OrbusNeich's COMBO(tm) Dual Therapy Stent shows excellent early healing and durable outcomes out to 24 months
OrbusNeich today announced that new clinical data presented at TCT 2013 show durable outcomes as well as excellent early healing and optimal neointimal suppression out to 24 months following placement of the COMBO Dual Therapy Stent. These results from the EGO-COMBO Study were presented by Stephen W.L. Lee, M.D., of the Queen Mary Hospital, University of Hong Kong, China, at the annual interventional cardiology conference in San Francisco.

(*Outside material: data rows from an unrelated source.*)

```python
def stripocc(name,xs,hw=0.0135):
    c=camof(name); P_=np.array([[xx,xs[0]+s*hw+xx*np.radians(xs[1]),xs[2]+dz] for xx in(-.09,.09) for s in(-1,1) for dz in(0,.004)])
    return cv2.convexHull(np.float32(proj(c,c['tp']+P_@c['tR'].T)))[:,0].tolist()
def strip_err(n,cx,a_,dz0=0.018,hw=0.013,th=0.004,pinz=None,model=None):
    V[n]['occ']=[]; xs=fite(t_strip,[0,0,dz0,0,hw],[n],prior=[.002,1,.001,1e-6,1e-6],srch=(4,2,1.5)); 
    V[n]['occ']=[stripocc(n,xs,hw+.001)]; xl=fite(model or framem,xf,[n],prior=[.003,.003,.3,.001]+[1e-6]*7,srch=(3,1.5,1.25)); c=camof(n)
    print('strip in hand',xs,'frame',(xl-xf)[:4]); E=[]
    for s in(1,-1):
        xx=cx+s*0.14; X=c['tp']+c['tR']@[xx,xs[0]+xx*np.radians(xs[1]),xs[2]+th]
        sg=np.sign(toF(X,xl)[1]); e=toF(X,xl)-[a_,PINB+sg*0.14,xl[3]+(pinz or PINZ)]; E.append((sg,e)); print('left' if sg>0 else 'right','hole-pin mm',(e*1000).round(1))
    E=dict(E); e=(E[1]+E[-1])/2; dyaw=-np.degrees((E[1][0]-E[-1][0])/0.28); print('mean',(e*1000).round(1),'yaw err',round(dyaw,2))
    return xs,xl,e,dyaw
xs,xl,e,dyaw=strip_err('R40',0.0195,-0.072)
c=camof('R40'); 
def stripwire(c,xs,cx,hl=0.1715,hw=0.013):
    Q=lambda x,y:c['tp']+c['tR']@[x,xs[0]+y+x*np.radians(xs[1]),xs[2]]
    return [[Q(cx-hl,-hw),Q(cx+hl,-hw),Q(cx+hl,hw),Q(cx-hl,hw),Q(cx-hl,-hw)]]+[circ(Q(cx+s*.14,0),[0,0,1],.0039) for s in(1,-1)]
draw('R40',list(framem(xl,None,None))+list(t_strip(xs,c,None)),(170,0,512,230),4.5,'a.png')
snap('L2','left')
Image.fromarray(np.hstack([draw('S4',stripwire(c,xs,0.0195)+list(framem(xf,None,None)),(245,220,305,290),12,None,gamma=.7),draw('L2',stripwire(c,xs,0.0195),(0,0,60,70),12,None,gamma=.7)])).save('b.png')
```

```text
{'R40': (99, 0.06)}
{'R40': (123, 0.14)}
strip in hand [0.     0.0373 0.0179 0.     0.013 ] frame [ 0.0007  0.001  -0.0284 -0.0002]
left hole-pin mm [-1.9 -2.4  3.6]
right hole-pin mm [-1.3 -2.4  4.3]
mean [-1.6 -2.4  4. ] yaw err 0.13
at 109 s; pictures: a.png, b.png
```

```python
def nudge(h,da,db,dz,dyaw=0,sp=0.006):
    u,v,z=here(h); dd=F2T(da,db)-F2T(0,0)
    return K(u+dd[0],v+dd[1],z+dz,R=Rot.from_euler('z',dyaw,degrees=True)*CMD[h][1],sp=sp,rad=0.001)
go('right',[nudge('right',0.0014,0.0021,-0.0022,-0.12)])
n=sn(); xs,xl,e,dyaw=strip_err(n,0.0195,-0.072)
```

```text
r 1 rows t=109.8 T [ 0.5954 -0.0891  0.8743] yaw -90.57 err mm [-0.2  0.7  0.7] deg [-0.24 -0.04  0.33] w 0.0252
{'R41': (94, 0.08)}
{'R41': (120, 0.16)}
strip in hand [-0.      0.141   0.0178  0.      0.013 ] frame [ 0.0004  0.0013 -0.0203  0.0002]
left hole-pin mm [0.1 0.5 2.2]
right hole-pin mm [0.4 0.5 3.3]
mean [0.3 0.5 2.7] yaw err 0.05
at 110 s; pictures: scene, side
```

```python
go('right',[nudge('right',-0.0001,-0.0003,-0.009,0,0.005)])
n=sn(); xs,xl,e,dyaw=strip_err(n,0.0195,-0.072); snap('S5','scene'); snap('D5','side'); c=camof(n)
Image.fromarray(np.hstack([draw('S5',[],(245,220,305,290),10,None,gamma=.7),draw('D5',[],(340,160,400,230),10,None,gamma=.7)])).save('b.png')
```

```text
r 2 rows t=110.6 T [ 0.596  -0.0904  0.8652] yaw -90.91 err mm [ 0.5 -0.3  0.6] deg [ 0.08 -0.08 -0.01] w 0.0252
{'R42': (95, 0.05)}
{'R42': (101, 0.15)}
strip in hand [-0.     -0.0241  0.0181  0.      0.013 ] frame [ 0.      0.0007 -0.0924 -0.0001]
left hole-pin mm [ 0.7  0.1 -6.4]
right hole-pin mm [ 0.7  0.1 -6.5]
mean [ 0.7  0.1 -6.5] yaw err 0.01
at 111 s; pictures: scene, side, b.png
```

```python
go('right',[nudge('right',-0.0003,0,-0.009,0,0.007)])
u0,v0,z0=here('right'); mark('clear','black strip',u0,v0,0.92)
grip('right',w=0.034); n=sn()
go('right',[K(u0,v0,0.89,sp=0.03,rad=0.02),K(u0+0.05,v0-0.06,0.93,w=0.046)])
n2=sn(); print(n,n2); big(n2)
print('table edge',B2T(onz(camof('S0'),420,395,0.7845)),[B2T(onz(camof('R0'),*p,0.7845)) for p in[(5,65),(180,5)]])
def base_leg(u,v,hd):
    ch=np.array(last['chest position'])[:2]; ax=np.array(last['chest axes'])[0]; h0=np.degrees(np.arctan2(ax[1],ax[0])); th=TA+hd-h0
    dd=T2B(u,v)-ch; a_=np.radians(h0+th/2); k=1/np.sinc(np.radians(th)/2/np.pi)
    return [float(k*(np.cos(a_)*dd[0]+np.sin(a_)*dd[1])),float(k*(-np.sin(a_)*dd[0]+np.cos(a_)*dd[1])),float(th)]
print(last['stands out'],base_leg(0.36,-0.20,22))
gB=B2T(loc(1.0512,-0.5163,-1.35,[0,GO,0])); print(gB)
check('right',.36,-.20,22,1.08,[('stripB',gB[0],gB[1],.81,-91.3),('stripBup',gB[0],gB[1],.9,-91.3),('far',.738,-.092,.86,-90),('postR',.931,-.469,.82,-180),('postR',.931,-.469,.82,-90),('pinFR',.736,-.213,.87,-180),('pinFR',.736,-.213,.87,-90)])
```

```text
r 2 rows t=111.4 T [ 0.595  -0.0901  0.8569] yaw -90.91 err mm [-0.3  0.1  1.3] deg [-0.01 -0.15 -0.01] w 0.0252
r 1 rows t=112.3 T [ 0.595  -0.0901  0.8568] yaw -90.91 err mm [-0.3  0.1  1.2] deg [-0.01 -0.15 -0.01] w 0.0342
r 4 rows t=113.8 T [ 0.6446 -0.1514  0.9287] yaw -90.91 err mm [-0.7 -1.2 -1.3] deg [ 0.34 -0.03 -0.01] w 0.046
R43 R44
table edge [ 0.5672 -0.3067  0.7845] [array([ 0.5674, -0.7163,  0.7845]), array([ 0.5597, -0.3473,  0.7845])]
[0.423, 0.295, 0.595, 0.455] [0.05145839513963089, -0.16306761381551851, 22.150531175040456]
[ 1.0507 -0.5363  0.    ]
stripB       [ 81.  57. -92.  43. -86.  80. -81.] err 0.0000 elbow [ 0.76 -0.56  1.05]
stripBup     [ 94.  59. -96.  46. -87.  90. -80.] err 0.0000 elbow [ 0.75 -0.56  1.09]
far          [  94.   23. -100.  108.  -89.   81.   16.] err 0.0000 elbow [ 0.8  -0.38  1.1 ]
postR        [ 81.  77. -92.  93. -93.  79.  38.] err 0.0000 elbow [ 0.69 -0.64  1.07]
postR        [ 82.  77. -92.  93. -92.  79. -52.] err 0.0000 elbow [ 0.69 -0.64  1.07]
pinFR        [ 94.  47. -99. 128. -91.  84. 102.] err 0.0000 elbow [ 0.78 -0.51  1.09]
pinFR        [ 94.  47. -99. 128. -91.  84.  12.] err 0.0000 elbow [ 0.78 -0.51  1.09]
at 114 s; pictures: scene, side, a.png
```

The study was the first of its kind to assess the healing profile of a drug eluting stent by longitudinal sequential optical coherence tomography (OCT) and uniquely showed an improvement in outcomes (neointimal regression) between nine and 24 months in terms of neointimal volume (NIV), neointimal thickness (NIT) and plaque volume. Between nine and 24 month OCT follow-up, patients exhibited an 11.3 percent decrease in NIV, from 35.5 mm3 [30.7-40.3] to 31.5 mm3 [26.9-36.2] (p<0.001); a 4.5 percent decrease in NIT, from 0.156 mm [0.143-0.168] to 0.149 [0.136-0.161] (p=0.19); and a 9.7 percent decrease in in-stent percentage neointimal volume, from 17.5 percent [16.0-19.0] to 15.8 percent [14.5-17.1] (p=0.002), for the COMBO Dual Therapy Stent. No further stent thrombosis (ST), neoatherosclerosis or clinically driven target lesion revascularization (TLR) were observed.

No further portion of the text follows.